3. Section 6651(a)(2) Failure-To-Pay Addition to Tax
The IRS determined that Florance was liable for an addition
to tax under section 6651(a)(2) for 2005. Section 6651(a)(2)
imposes an addition to tax for failure to pay tax shown on a
return on or before the date prescribed for payment (determined
with regard to any extension of time for payment), unless such
failure is due to reasonable cause and not due to willful
neglect. Sec. 301.6651-1(a)(2), Proced. & Admin. Regs. The late
payment addition to tax is 0.5 percent for each month such
failure continues, not to exceed 25 percent in the aggregate.

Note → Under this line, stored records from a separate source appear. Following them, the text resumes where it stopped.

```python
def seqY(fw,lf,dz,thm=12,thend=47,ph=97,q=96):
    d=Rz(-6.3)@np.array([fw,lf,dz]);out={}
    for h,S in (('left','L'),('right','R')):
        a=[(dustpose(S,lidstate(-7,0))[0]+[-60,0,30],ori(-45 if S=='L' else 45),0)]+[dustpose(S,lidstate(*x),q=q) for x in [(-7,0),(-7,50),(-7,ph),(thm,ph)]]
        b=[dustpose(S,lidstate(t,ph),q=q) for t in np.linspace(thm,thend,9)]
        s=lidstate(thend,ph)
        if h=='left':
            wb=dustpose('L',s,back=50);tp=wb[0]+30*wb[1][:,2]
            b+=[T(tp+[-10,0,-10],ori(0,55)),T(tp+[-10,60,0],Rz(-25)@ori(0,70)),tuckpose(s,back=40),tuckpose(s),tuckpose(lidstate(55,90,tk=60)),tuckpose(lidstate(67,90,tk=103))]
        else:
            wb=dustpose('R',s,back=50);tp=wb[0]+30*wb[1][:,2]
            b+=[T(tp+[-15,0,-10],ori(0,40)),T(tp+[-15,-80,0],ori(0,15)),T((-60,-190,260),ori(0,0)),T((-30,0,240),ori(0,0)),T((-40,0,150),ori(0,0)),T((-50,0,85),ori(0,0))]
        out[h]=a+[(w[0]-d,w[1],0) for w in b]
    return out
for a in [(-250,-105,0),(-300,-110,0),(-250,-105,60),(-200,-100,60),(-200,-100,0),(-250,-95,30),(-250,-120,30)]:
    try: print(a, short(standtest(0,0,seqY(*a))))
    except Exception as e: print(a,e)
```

Sec. 6651(a)(2). When a taxpayer does not file a return, the IRS
may create a substitute for return meeting the requirements of
section 6020(b). Such a return is treated as the return filed by
the taxpayer for the purposes of the section 6651(a)(2) addition
to tax. Secs. 6020(b), 6651(g)(2).
The IRS submitted a certified transcript of Florance’s
account for the 2005 taxable year. The transcript states that
Florance did not pay any estimated taxes nor have any income tax
withheld for 2005; he did not file a return accompanied by any
payment. The IRS prepared a substitute for return on his behalf
for 2005 that meets the requirements of section 6020(b).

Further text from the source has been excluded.